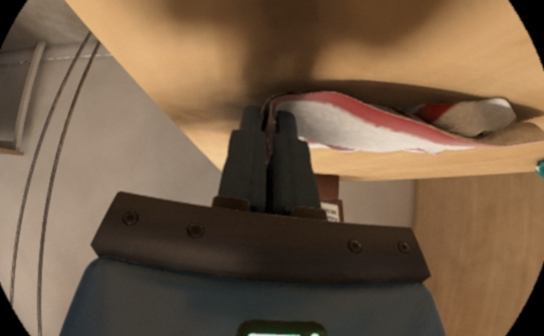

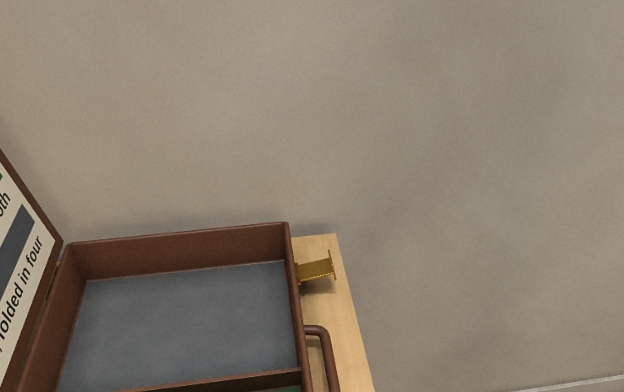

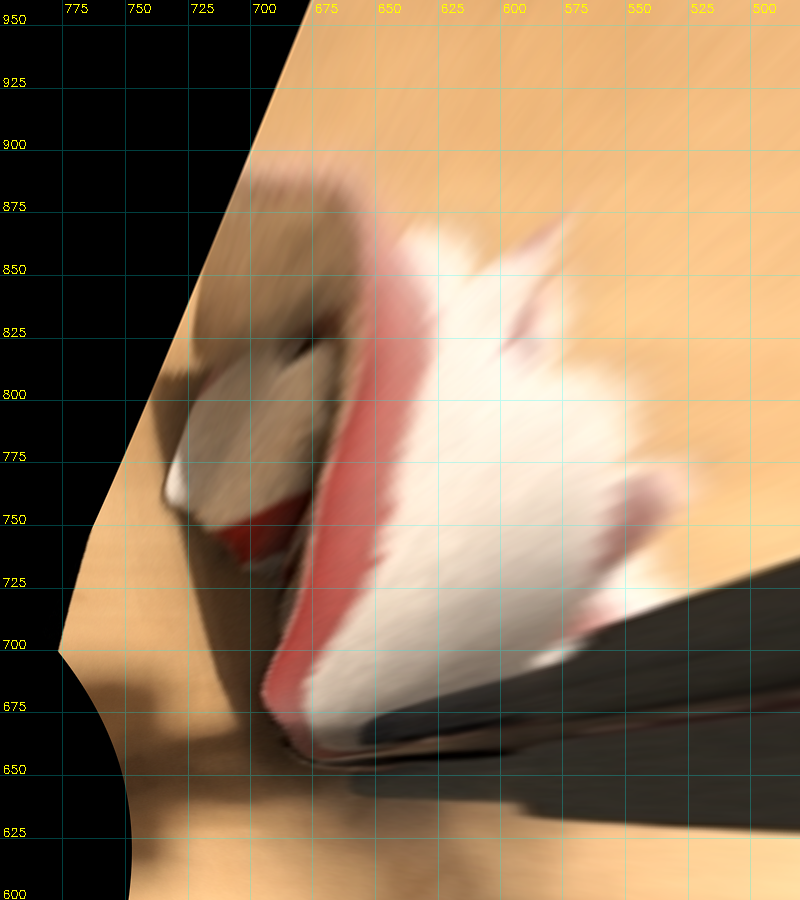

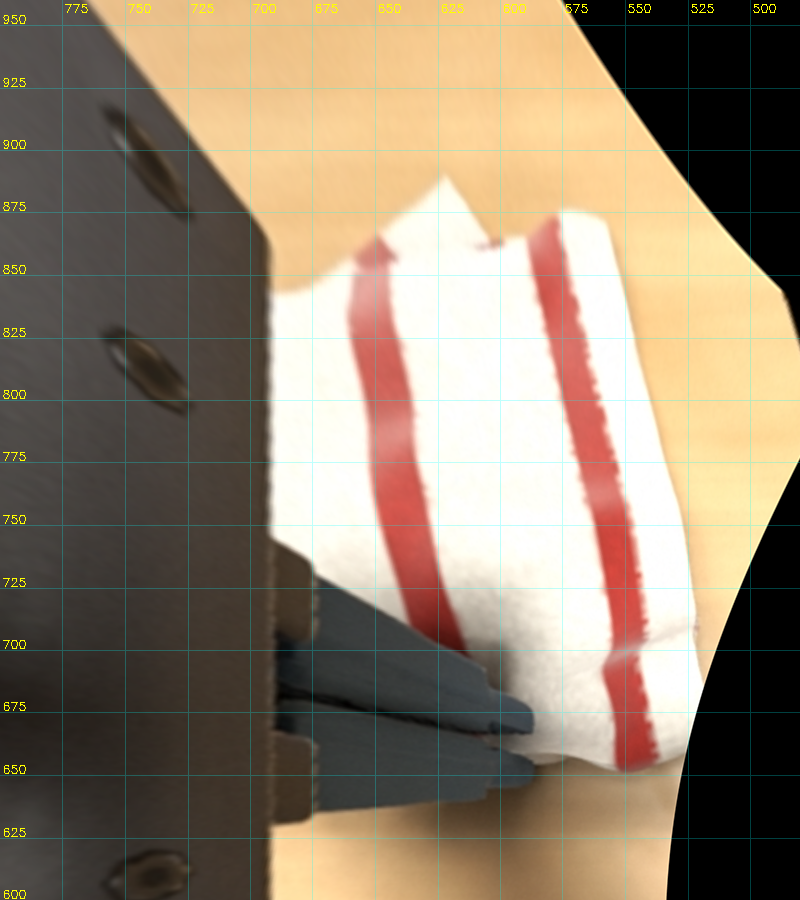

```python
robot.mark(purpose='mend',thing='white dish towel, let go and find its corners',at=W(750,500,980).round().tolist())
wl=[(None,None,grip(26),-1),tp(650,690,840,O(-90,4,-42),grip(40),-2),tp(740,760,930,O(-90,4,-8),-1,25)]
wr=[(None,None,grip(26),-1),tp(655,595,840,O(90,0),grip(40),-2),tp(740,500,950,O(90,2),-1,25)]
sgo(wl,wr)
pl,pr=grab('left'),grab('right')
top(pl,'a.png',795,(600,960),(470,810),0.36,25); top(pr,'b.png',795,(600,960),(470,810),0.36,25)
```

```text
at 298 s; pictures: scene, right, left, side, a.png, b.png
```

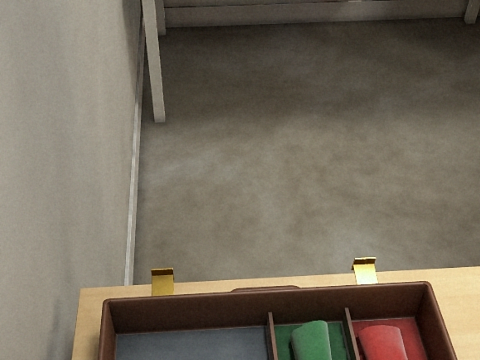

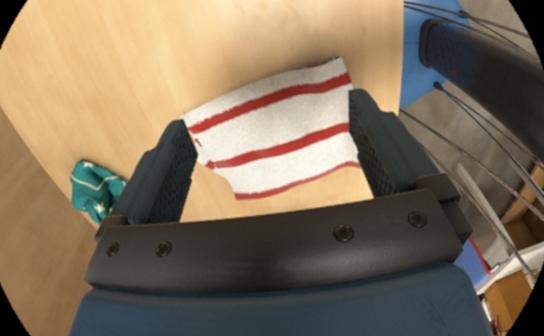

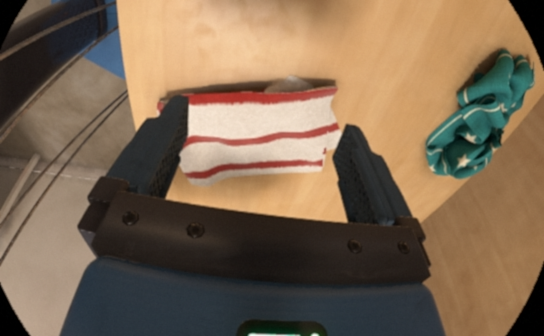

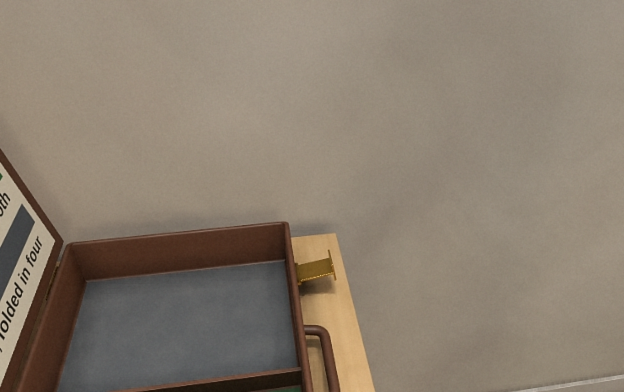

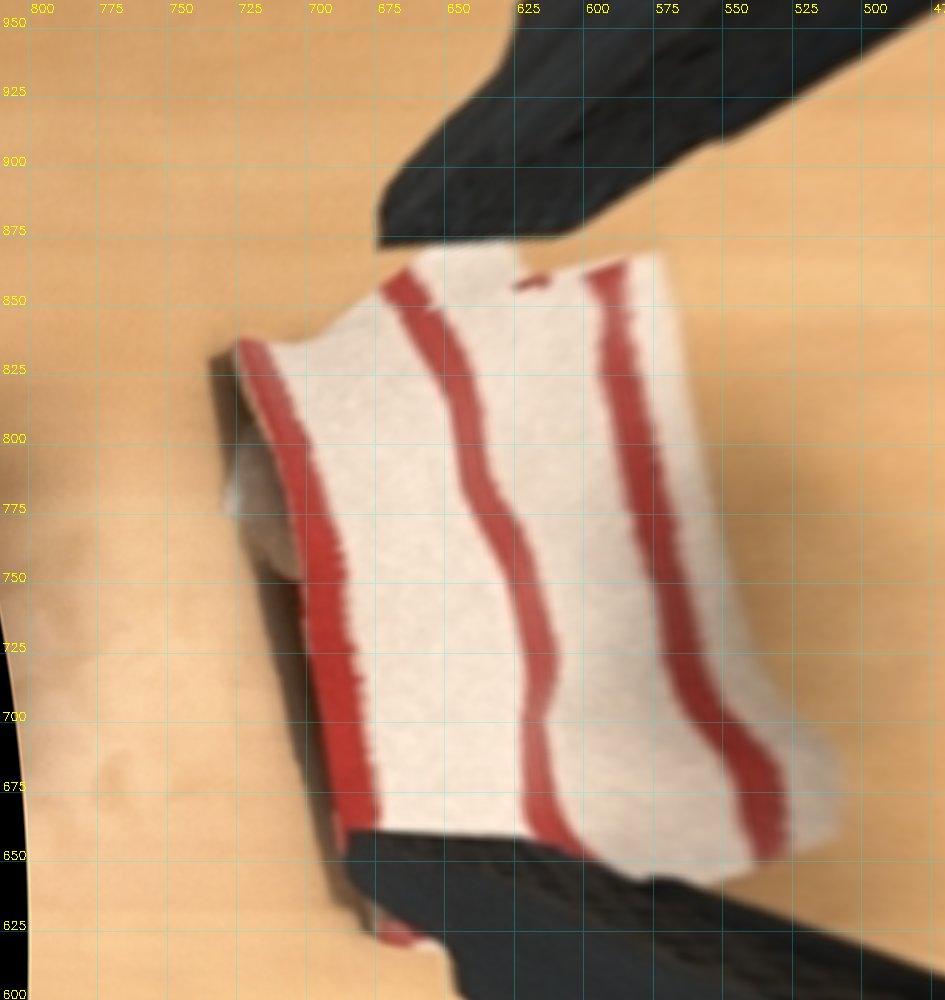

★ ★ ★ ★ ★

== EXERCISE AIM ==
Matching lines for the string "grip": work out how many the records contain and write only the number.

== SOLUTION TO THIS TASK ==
2